Domain Gap Embeddings for Generative Dataset Augmentation

The performance of deep learning models is intrinsically tied to the quality, volume, and relevance of their training data. Gathering ample data for production scenarios often demands significant time and resources. Among various strategies, data augmentation circumvents exhaustive data collection by generating new data points from existing ones. However, traditional augmentation techniques can be less effective amidst a shift in training and testing distributions.This paper explores the potential of synthetic data by leveraging large pre-trained models for data augmentation, especially when confronted with distribution shifts. Although recent advancements in generative models have enabled several prior works in cross-distribution data generation, they require model fine-tuning and a complex setup.
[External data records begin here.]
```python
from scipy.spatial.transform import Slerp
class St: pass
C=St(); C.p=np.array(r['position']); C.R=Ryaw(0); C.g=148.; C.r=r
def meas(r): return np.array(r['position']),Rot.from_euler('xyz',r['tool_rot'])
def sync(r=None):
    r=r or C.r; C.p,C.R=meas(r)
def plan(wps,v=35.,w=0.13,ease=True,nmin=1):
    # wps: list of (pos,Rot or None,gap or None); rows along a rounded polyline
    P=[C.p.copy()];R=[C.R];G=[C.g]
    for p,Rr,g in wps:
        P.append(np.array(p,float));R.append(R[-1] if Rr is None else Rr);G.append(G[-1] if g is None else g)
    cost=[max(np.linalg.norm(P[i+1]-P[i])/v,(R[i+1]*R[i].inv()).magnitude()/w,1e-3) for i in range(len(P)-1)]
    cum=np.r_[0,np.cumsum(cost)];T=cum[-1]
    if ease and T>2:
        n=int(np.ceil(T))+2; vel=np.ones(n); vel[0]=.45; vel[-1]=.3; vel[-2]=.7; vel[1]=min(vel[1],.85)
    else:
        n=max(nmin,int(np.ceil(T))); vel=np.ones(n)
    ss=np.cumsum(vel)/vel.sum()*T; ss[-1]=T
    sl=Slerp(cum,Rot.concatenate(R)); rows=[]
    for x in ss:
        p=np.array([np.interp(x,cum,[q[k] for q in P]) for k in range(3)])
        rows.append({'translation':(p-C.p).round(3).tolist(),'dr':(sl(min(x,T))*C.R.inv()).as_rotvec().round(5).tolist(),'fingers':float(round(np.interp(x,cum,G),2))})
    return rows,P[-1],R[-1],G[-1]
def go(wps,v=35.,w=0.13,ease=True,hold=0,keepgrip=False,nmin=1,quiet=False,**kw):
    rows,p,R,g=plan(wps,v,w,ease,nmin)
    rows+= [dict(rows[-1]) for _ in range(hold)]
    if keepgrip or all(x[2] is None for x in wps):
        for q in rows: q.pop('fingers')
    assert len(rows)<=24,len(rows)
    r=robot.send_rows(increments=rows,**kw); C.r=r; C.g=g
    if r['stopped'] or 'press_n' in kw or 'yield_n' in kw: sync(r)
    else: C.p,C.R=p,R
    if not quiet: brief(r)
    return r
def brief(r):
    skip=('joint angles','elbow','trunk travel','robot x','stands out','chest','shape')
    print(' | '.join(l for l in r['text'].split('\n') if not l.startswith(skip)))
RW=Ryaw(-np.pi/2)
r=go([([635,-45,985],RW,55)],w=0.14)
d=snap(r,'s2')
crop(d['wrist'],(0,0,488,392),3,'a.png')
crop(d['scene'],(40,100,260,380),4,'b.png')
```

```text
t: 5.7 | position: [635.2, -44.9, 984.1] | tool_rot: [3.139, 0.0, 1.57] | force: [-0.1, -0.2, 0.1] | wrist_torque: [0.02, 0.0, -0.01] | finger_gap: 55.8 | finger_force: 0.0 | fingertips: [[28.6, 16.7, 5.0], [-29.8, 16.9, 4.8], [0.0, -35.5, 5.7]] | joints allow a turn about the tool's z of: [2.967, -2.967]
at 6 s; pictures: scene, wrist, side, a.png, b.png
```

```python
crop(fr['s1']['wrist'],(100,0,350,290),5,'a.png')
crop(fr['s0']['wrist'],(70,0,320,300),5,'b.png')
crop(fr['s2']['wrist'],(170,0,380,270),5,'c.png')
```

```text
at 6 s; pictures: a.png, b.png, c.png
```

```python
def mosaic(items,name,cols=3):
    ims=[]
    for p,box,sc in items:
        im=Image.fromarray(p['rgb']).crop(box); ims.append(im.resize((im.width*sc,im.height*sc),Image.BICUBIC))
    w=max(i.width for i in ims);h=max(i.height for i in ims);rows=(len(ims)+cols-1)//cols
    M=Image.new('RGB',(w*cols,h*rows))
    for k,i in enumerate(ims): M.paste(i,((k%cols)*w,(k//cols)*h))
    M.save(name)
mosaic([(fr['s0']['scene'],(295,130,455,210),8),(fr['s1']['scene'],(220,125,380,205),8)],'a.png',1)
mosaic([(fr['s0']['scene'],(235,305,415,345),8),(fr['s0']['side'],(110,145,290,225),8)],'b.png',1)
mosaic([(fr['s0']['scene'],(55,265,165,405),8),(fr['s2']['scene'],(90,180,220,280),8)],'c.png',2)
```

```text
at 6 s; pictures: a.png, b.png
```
To bypass these shortcomings, we introduce Domain Gap Embeddings (DoGE), a plug-and-play semantic data augmentation framework in a cross-distribution few-shot setting. Our method extracts disparities between source and desired data distributions in a latent form, and subsequently steers a generative process to supplement the training set with endless diverse synthetic samples. Our evaluations, conducted on a subpopulation shift and three domain adaptation scenarios under a few-shot paradigm, reveal that our versatile method improves performance across tasks without needing hands-on intervention or intricate fine-tuning. DoGE paves the way to effortlessly generate realistic, controllable synthetic datasets following the test distributions, bolstering real-world efficacy for downstream task models.